Organizations need to move from Descriptive analytics (What has happened?) to Diagnostic analytics (Why something has happened?) to Predictive analytics (What will happen in future?) to Prescriptive analytics (What are my options and what should I do?). As organization matures in analytics journey, human role in decision making will reduce and thus allowing them to act with agility and responsiveness is required for quickly changing business needs. In fact, barring a few strategic decisions, all tactical and operational decision making should be done at a rate faster than human capability.
10. Embrace agile development
Basis enterprise vision and priority pick up analytics initiatives to proceed incrementally with agility.
Traditional BI or IT solutions follow a structured approach with clearly defined business problems. Analytics initiatives can stifle in such environments where answers are explored for ambiguous or non-existent questions.
Agile development (where requirements and solutions evolve through collaborative efforts of IT, business managers & data scientists) is best suited for analytics initiatives especially in experimentation phase.
Steps to managing an analytics initiative –
- Understand – Analytics done in silos with just data and statistics is never actionable. Make the analytics team interact with the business, spend time in the business processes, go to the stores, etc. so that they realize the business problem. Analytics project usually fail during implementation primarily because analytics team never had an understanding of these challenges when they set out to build the solution.
- Explore – Internalize the data. Explore unknown patterns in the data.

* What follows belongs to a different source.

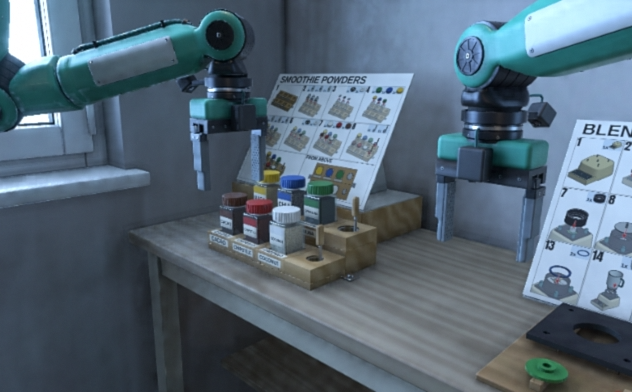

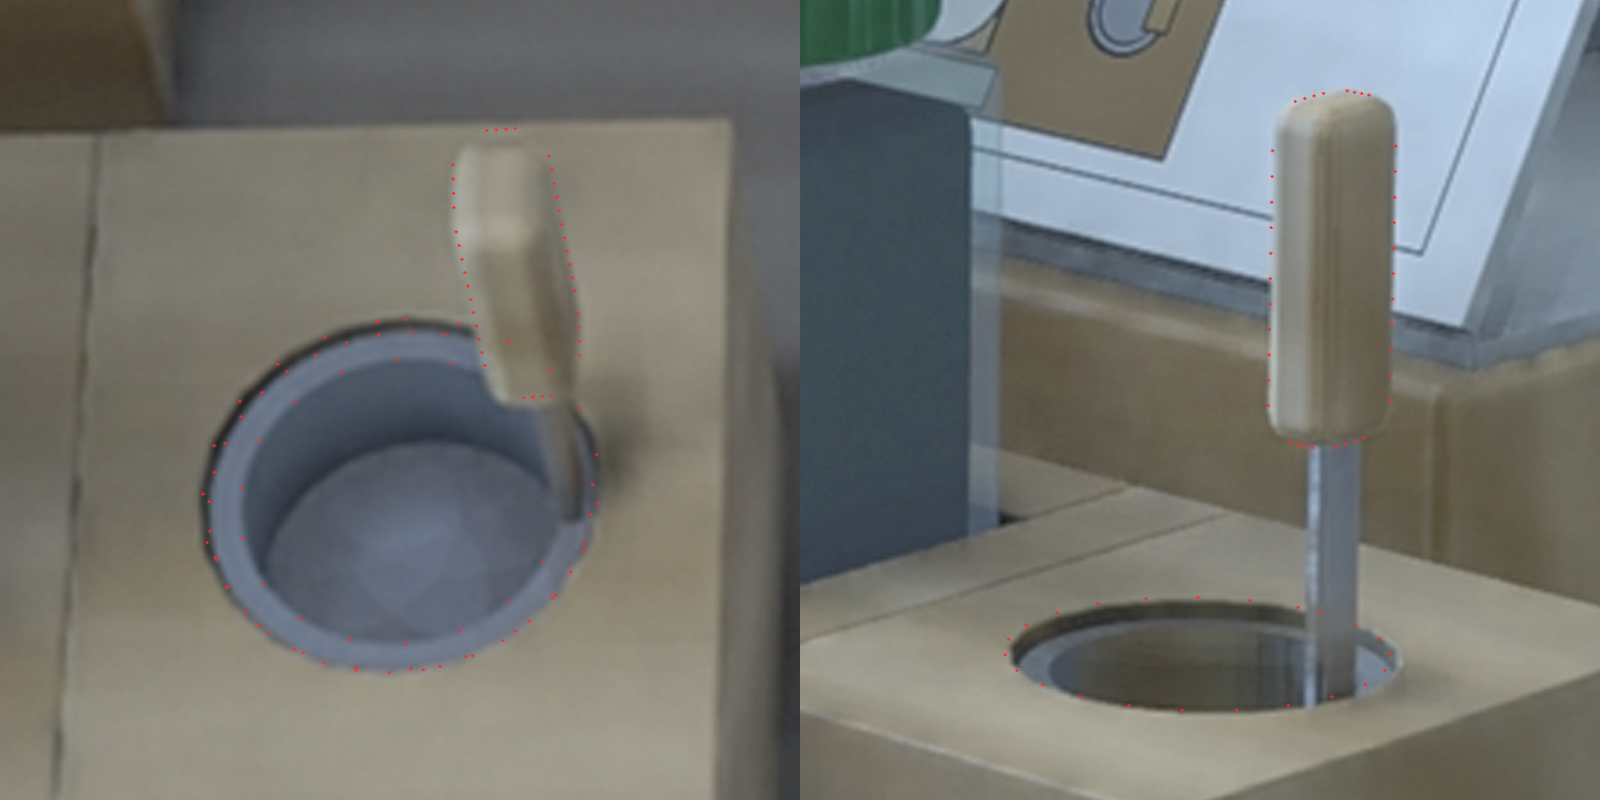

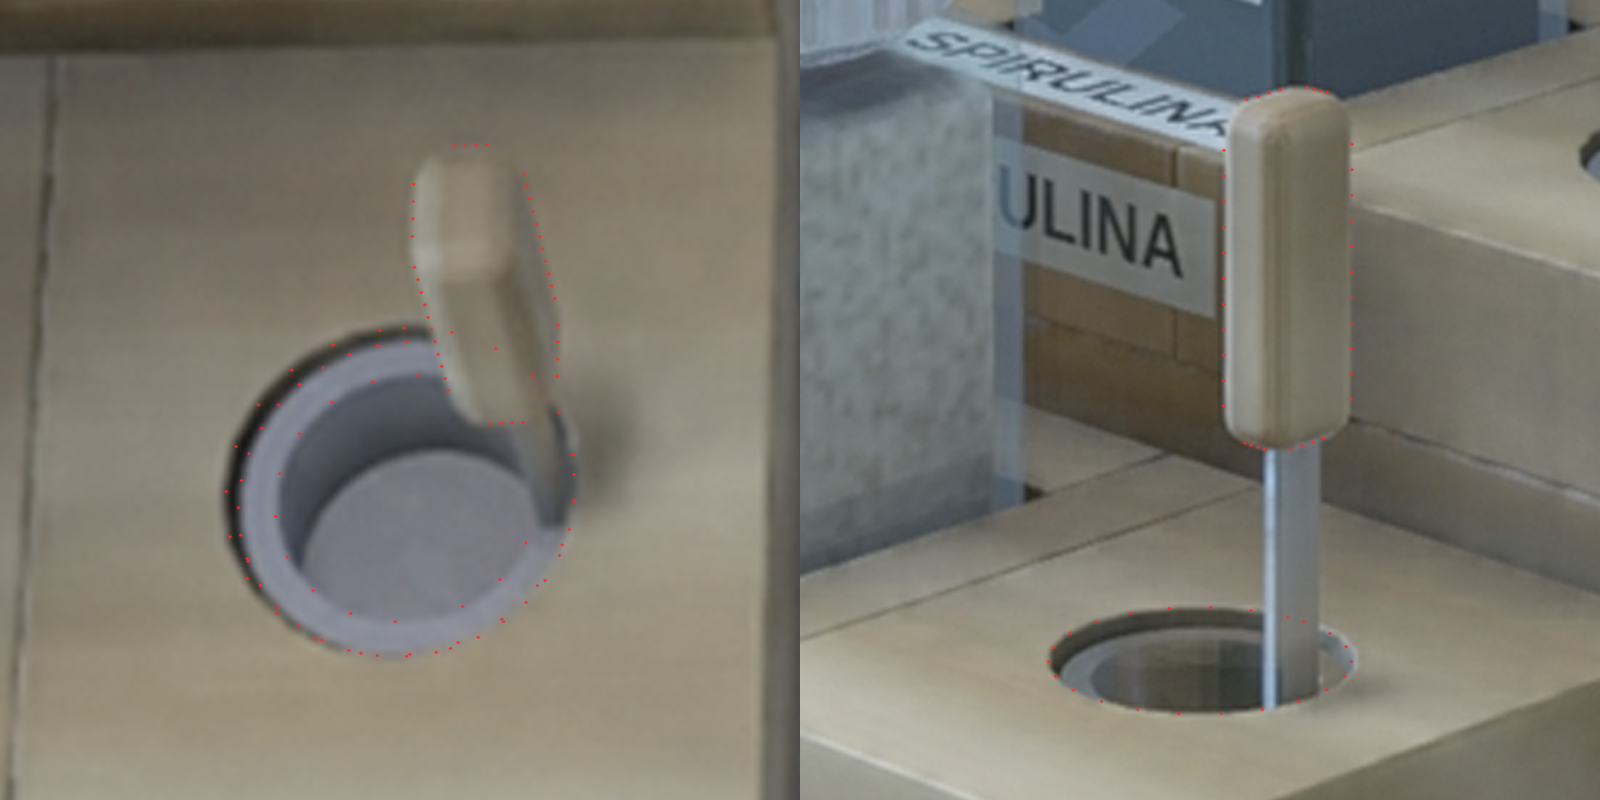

Link different sources & aspects of data to realize the complete story.
- Build – Use advanced techniques to build the solution. Try multiple approaches or solution frameworks. Overlay business rules on top of statistical outputs to make the results actionable. To realize actionable insights always try to answer the question – “So what?”

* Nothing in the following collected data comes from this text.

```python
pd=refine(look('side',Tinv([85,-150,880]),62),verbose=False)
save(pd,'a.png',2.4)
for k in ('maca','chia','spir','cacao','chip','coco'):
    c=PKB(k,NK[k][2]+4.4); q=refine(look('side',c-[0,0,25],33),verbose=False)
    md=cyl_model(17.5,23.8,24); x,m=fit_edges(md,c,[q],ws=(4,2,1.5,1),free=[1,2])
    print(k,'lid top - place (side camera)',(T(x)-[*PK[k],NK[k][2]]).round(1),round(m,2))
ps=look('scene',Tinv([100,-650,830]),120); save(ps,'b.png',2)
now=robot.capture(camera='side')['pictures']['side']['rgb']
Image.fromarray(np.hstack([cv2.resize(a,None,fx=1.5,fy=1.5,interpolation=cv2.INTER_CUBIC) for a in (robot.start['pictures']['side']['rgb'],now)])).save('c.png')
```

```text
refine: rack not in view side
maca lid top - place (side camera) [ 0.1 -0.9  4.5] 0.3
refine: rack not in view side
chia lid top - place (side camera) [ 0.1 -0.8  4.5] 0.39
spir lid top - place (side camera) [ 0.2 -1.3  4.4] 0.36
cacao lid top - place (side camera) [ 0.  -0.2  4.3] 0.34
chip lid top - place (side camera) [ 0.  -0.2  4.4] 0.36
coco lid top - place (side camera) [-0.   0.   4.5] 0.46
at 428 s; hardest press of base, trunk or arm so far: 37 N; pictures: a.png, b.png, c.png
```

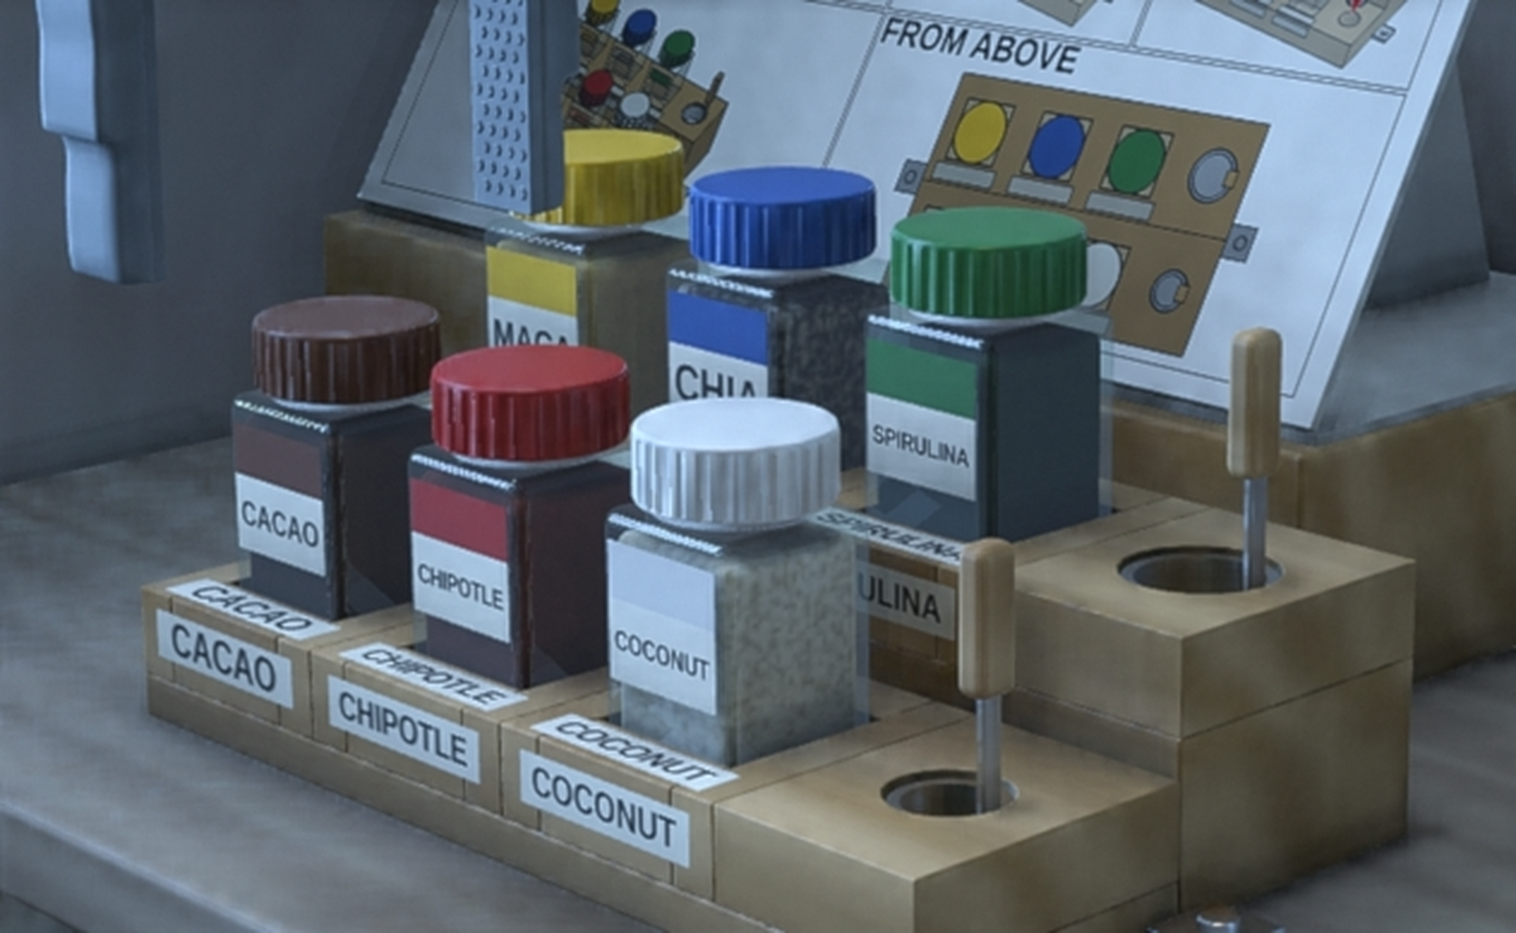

- Refine – Use business feedback to make the results and insights more actionable. Realize implementation challenges if any.
- Implement – To implement an analytics solution additional layers needs to be added. In some cases, actionability is achieved through a set of dashboards, in other cases it can be a complex process for e.g. campaign lists getting generated basis micro-segments or predictive score or recommendation engine, they are then getting dispatched and tracked for improved customer behaviour.
- Re-configure & Implement – Markets change very fast. Customer behaviour is also dynamic. Analytics solutions should be built in a way that re-configuration is quick and implementable. For e.g. changes to an existing customer segmentation structure should be easy, recommendation engine for a new category of business should be quick.
The key aspect of any analytics solution is its iterative nature of build. Usual BI or IT solutions or even traditional analytics solutions are typically build for long usage without changes. Whereas analytics solutions need re-configurations every time there is a change in market or customer behaviour. To retain the actionability of analytics insights, it is essential that we use self-service platforms that allows us to perform re-configurations in quick time and implement them with ease.